Há também canções que parecem ter um tom demasiado íntimo e pessoal (embora o seu significado pareça algo encriptado), como Cedo ou O Muro. As tuas canções são uma espécie de catarse?

Não procuro catarse nas canções, mas pelos vistos a catarse acaba por me apanhar. É que mesmo as coisas mais mecânicas do meu processo criativo são ativadas por desabafos, por esvaziamentos. Tudo o que eu tenho acumulado, consciente ou recalcado, pode desaguar em canção. Apesar do cariz utilitário, apesar de ser trabalho, há claramente uma purga. E a essa purga podemos chamar catarse.

“Um povo que se habitua a cantar os valores certos dificilmente descai para povo errado”

 

Utilizas muitas metáforas nas tuas letras, deixando sempre várias interpretações em aberto.
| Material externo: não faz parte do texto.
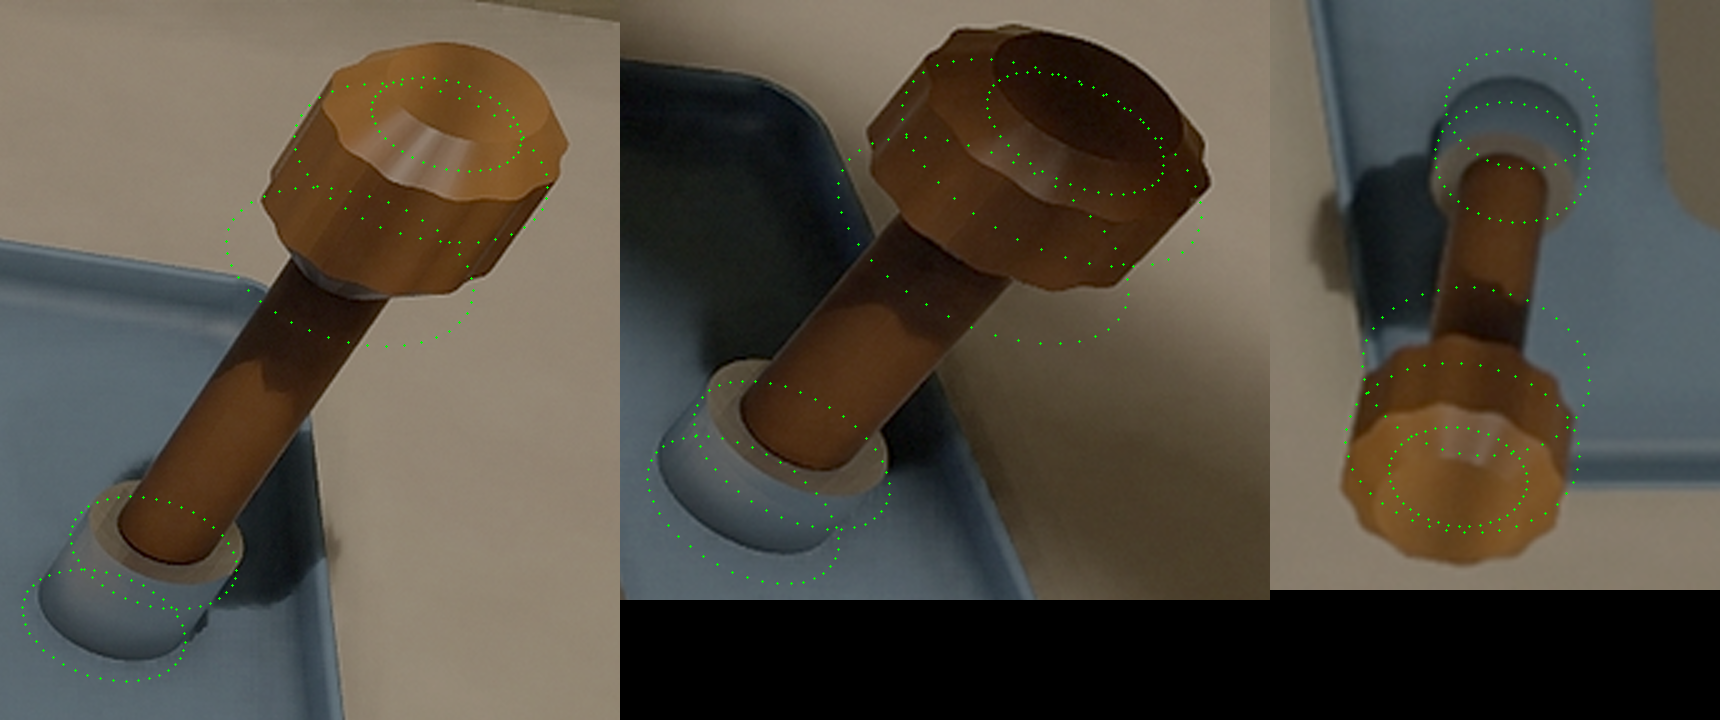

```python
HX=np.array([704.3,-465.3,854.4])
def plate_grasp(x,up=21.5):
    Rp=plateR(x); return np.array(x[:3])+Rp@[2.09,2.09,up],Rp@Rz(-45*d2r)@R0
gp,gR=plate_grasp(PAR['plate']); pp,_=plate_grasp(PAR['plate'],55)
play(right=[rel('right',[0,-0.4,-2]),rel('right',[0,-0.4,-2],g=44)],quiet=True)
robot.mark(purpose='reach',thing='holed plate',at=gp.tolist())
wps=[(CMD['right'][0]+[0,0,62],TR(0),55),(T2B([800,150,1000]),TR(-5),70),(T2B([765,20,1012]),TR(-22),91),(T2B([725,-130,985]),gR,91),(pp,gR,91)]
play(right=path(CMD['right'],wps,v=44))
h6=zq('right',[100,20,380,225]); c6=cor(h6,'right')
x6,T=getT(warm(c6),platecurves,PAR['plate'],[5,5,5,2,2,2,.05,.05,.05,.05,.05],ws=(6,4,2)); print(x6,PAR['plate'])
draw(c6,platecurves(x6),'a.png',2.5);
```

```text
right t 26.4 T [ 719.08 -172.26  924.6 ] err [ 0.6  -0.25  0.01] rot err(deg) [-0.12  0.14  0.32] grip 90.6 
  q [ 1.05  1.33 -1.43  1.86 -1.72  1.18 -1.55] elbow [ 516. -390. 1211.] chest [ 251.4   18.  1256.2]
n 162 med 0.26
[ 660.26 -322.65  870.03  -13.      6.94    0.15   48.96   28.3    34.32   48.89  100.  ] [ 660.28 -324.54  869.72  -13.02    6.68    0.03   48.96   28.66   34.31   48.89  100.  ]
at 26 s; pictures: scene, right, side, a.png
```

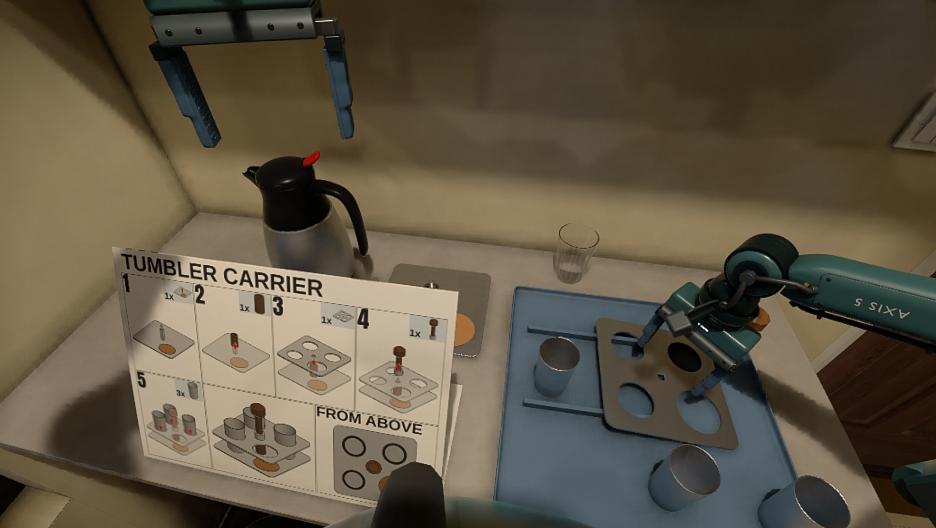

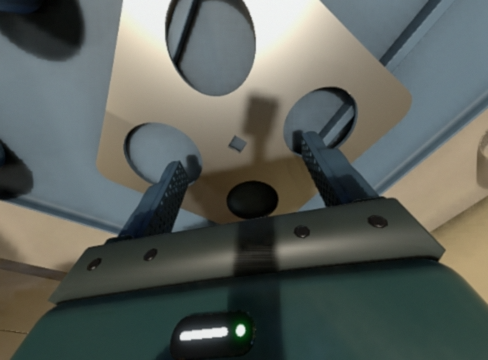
Preferes que seja o ouvinte a fazer a sua própria interpretação da canção?

Não é bem uma preferência, embora sinta qualquer interpretação do ouvinte como um momento de extrema generosidade. É generoso, até quando não me encontra e se encontra a ele próprio na canção. Deu-se ao trabalho, escutou, escrutinou: é generoso. Quando escrevo, procuro a sinceridade, que é uma coisa muito pedante de se dizer, mas não deixa de ser verdade. E em quase toda a poesia que me interessa, a sinceridade é reforçada por símbolos, não por relatos concretos. Corro o risco de não ser entendido, mas, se finalmente me entendem, corro o risco de não ser esquecido.

O álbum – que contém nove faixas – é ilustrado por nove vídeos, filmados em sequência, e que te mostram a passear por Lisboa. É uma carta de amor à cidade?
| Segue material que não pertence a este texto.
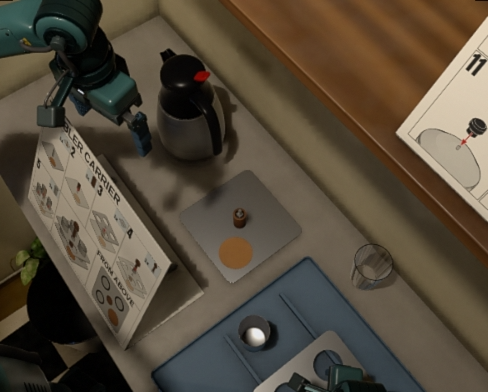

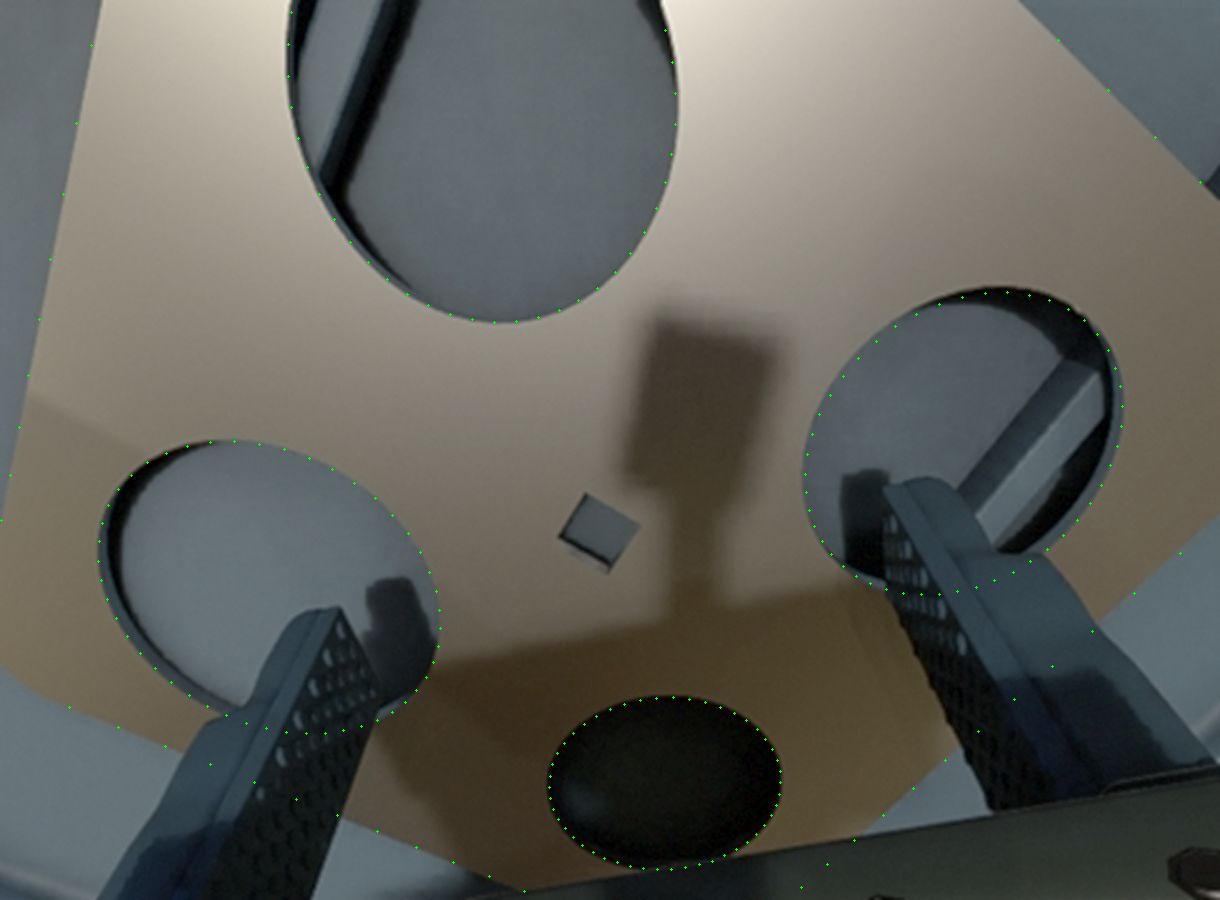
É uma carta de amor a esse tesouro que é poder andar na rua. Não conseguimos fazê-lo durante uns meses, continuamos limitados e não sabemos muito bem o que nos espera. Este disco cumpriu o confinamento caseiro como qualquer um de nós; ficou fechado à espera da altura em que pudesse sair. Levei-o, portanto, a passear na minha cidade. A passear nas mesmas ruas onde, tantas vezes, já andei a pé à procura da rima certa, ou da frase mais conveniente.

A quarentena trouxe-te algum tipo de inspiração para este disco ou para discos futuros?

Embora não tenha escrito qualquer canção durante a quarentena, não deixou de ser um dos períodos mais marcantes pelo qual passei no meu tempo de vida. Assim sendo, duvido que consiga estar imune a isto tudo quando voltar a escrever.

Menina surge como uma canção de embalar que fecha o disco com um final que se espera feliz. Há luz ao fundo do túnel?

Menina abeira-se do contrassenso. Canto e toco-a como se fosse de embalar, mas é uma canção sobre despertar. Há luz, e vivo acordado para essa certeza.